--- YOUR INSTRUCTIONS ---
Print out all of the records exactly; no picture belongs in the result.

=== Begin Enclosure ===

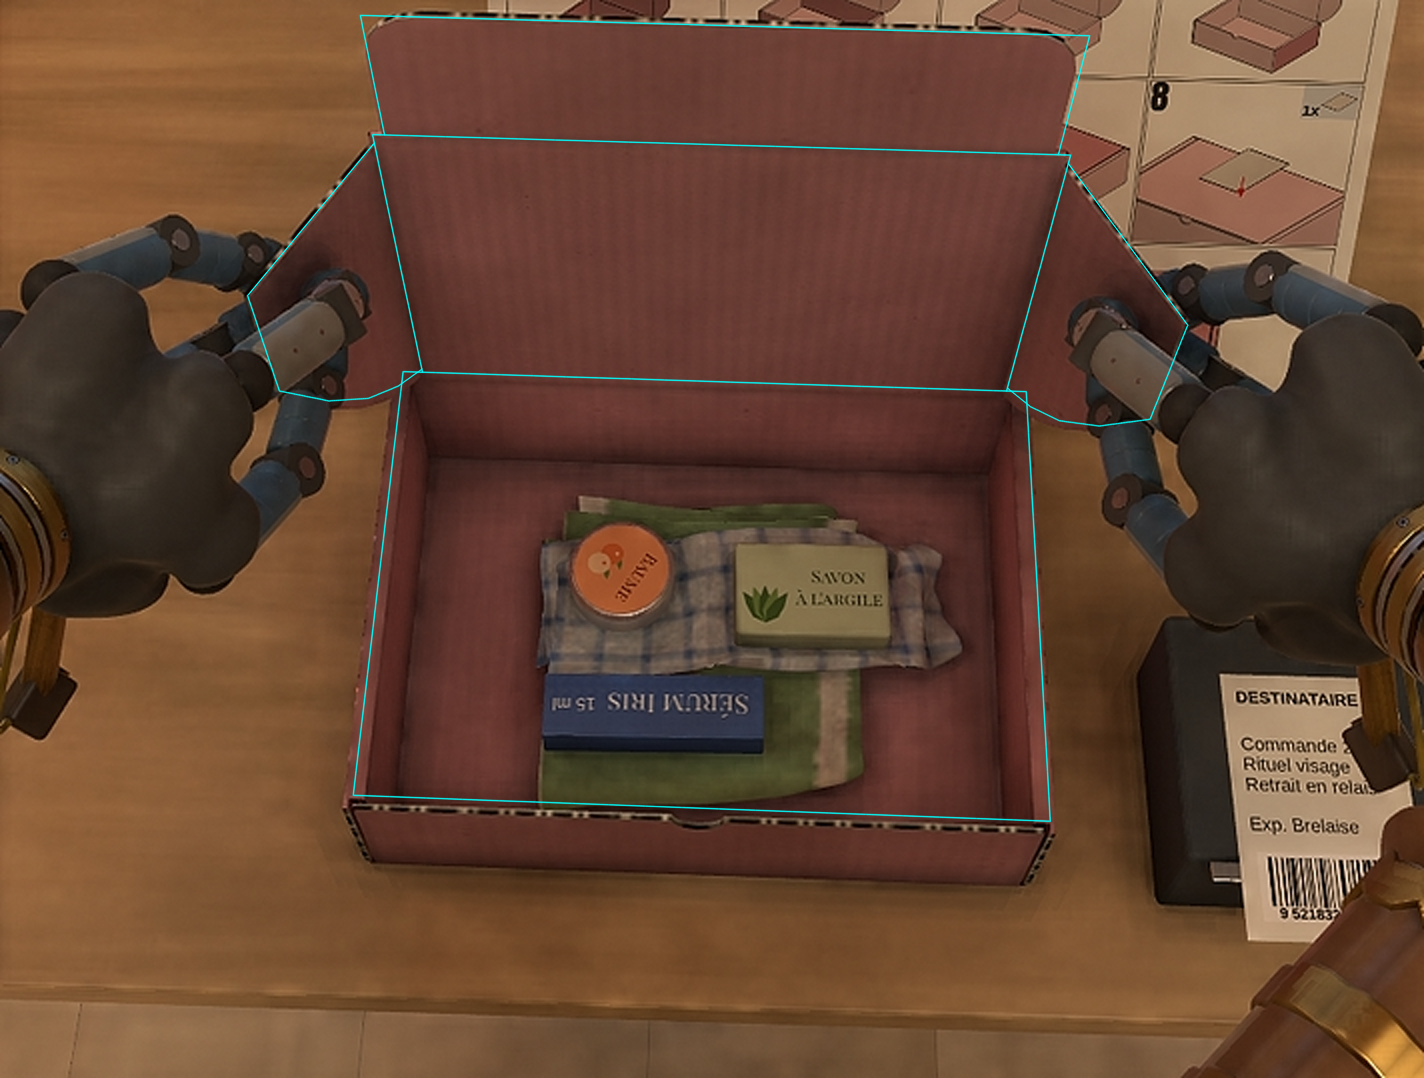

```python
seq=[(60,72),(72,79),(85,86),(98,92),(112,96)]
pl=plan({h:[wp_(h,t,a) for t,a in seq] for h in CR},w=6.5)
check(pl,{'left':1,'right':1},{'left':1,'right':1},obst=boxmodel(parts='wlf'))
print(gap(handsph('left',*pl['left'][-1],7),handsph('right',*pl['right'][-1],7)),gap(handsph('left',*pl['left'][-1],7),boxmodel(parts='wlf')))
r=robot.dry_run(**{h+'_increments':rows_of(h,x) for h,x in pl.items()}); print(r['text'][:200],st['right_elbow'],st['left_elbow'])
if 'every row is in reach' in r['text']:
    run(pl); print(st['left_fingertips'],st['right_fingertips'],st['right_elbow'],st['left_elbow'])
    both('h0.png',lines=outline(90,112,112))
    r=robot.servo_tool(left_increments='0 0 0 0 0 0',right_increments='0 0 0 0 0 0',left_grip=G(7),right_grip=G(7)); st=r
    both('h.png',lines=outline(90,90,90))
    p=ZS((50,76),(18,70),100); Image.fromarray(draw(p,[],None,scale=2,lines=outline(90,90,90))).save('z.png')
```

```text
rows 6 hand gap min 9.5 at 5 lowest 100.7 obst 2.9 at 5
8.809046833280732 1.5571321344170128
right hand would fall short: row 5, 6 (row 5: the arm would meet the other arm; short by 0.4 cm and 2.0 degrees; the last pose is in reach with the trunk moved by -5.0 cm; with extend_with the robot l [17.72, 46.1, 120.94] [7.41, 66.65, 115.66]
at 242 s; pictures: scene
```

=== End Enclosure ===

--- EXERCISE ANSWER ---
```python
seq=[(60,72),(72,79),(85,86),(98,92),(112,96)]
pl=plan({h:[wp_(h,t,a) for t,a in seq] for h in CR},w=6.5)
check(pl,{'left':1,'right':1},{'left':1,'right':1},obst=boxmodel(parts='wlf'))
print(gap(handsph('left',*pl['left'][-1],7),handsph('right',*pl['right'][-1],7)),gap(handsph('left',*pl['left'][-1],7),boxmodel(parts='wlf')))
r=robot.dry_run(**{h+'_increments':rows_of(h,x) for h,x in pl.items()}); print(r['text'][:200],st['right_elbow'],st['left_elbow'])
if 'every row is in reach' in r['text']:
    run(pl); print(st['left_fingertips'],st['right_fingertips'],st['right_elbow'],st['left_elbow'])
    both('h0.png',lines=outline(90,112,112))
    r=robot.servo_tool(left_increments='0 0 0 0 0 0',right_increments='0 0 0 0 0 0',left_grip=G(7),right_grip=G(7)); st=r
    both('h.png',lines=outline(90,90,90))
    p=ZS((50,76),(18,70),100); Image.fromarray(draw(p,[],None,scale=2,lines=outline(90,90,90))).save('z.png')
```

```text
rows 6 hand gap min 9.5 at 5 lowest 100.7 obst 2.9 at 5
8.809046833280732 1.5571321344170128
right hand would fall short: row 5, 6 (row 5: the arm would meet the other arm; short by 0.4 cm and 2.0 degrees; the last pose is in reach with the trunk moved by -5.0 cm; with extend_with the robot l [17.72, 46.1, 120.94] [7.41, 66.65, 115.66]
at 242 s; pictures: scene
```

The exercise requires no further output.